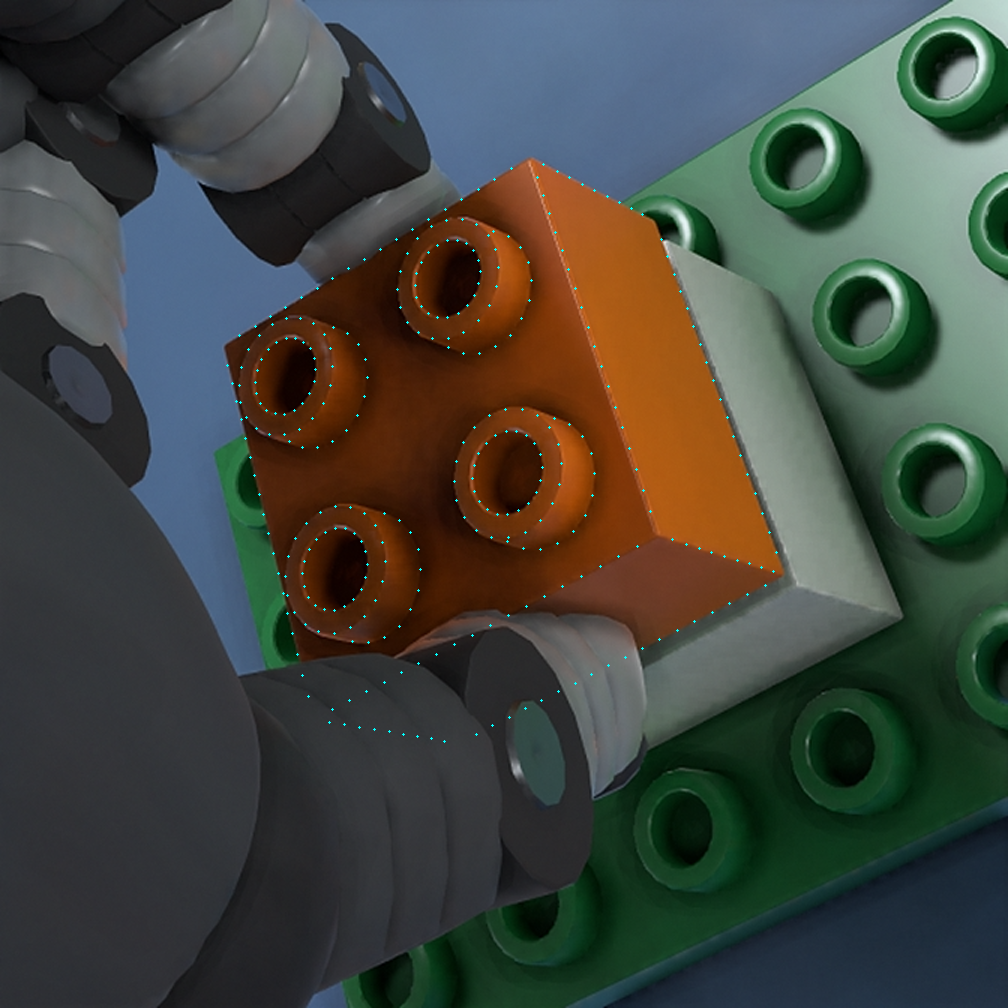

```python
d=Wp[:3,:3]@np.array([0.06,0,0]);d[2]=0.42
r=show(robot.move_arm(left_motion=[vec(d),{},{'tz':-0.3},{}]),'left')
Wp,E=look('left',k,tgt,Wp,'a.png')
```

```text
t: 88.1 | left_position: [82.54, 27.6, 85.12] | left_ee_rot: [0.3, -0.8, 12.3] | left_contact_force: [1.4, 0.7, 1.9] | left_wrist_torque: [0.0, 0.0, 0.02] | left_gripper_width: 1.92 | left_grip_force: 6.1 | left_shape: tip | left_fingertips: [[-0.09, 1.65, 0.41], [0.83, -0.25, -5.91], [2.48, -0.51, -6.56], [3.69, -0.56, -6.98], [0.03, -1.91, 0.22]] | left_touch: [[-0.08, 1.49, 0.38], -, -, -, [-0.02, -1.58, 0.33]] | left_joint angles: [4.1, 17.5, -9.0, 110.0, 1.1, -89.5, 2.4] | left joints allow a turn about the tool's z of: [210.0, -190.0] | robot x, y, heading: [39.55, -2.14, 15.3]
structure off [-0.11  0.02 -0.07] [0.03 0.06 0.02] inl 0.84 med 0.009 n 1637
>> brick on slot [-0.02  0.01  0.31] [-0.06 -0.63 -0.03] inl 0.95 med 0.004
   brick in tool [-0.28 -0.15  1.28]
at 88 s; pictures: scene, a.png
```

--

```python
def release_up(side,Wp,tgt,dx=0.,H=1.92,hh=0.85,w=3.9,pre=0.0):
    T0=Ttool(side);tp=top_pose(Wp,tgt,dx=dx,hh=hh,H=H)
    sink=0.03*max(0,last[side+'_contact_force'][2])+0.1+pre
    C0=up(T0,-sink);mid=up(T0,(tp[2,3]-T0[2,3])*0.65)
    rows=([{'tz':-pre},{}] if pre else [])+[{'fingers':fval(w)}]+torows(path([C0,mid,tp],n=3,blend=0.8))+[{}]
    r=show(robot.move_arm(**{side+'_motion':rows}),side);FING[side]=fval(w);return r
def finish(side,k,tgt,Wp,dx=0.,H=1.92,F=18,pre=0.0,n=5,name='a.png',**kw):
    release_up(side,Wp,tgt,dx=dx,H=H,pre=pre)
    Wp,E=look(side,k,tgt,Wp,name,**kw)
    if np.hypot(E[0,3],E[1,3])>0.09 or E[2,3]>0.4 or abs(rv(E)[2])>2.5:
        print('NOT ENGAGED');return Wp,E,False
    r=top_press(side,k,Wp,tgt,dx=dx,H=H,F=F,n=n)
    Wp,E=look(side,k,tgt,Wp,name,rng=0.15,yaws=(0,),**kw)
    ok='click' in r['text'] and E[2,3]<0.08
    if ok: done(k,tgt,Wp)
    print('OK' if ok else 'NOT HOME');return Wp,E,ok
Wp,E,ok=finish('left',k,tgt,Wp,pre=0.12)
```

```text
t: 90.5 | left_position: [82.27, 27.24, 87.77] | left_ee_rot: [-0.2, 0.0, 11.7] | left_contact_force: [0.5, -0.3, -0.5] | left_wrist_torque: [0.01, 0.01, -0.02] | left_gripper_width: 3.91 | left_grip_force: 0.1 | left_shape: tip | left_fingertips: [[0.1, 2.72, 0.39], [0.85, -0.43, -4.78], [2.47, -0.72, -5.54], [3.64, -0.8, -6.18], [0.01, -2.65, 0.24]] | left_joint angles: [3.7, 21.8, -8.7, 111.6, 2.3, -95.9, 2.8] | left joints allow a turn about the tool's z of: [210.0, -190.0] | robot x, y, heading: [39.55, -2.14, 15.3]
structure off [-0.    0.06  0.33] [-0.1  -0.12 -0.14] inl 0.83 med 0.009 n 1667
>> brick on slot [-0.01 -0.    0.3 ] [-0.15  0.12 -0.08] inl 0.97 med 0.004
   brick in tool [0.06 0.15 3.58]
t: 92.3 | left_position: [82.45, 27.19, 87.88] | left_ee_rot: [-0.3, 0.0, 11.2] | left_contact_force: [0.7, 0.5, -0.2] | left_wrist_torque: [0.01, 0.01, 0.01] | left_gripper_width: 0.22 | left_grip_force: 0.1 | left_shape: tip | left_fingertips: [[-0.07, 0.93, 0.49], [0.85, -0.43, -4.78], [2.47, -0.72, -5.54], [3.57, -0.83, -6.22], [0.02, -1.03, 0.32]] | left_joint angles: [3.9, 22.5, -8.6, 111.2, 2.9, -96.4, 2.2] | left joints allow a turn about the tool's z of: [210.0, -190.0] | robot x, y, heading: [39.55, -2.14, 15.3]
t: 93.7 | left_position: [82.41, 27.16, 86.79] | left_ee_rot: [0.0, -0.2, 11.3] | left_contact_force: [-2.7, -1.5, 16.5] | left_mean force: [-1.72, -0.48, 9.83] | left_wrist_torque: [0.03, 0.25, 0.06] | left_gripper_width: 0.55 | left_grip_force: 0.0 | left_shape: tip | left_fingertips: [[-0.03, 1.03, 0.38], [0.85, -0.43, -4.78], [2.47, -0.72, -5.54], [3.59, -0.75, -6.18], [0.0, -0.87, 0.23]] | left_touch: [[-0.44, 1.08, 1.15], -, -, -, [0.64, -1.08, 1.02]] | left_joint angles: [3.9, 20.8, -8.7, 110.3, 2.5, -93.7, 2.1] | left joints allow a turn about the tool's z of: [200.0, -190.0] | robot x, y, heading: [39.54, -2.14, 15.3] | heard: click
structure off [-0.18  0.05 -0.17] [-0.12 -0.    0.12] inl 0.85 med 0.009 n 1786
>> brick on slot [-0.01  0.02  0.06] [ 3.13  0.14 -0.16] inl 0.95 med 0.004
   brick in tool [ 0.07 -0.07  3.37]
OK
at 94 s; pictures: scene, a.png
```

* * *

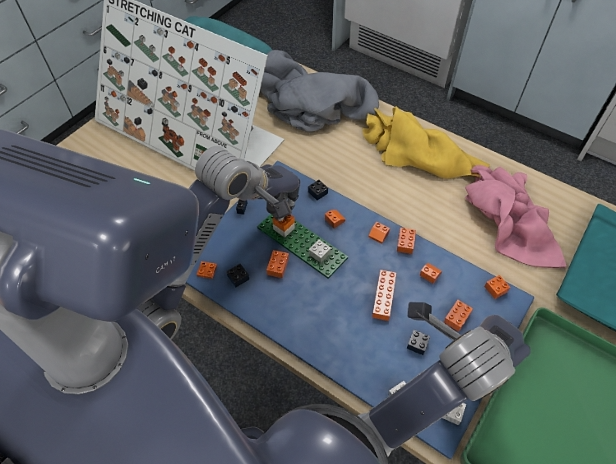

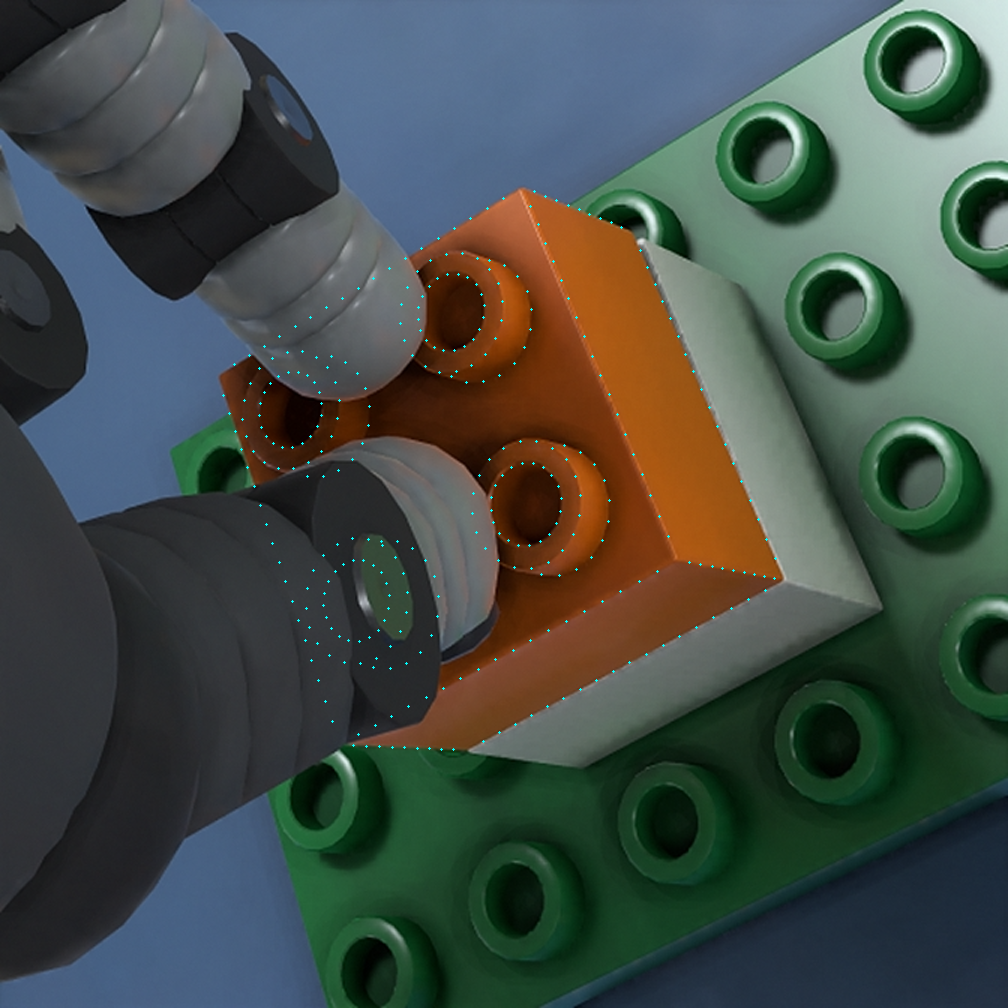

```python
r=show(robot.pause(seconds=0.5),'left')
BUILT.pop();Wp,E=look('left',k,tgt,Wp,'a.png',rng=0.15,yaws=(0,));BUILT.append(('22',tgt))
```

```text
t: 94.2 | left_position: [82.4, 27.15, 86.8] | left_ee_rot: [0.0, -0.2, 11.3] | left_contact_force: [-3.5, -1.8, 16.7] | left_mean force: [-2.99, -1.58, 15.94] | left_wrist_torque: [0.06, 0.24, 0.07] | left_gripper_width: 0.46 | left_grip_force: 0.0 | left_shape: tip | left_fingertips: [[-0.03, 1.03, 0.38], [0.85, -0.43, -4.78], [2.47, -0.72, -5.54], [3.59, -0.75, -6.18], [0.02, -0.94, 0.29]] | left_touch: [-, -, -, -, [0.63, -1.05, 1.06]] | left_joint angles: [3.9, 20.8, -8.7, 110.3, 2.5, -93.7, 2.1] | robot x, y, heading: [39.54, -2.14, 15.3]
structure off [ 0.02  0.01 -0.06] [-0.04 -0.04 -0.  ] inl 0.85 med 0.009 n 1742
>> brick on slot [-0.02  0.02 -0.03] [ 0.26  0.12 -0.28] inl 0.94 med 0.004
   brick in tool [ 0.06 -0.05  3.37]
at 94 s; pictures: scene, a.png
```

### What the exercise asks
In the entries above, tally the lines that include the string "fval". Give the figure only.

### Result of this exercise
2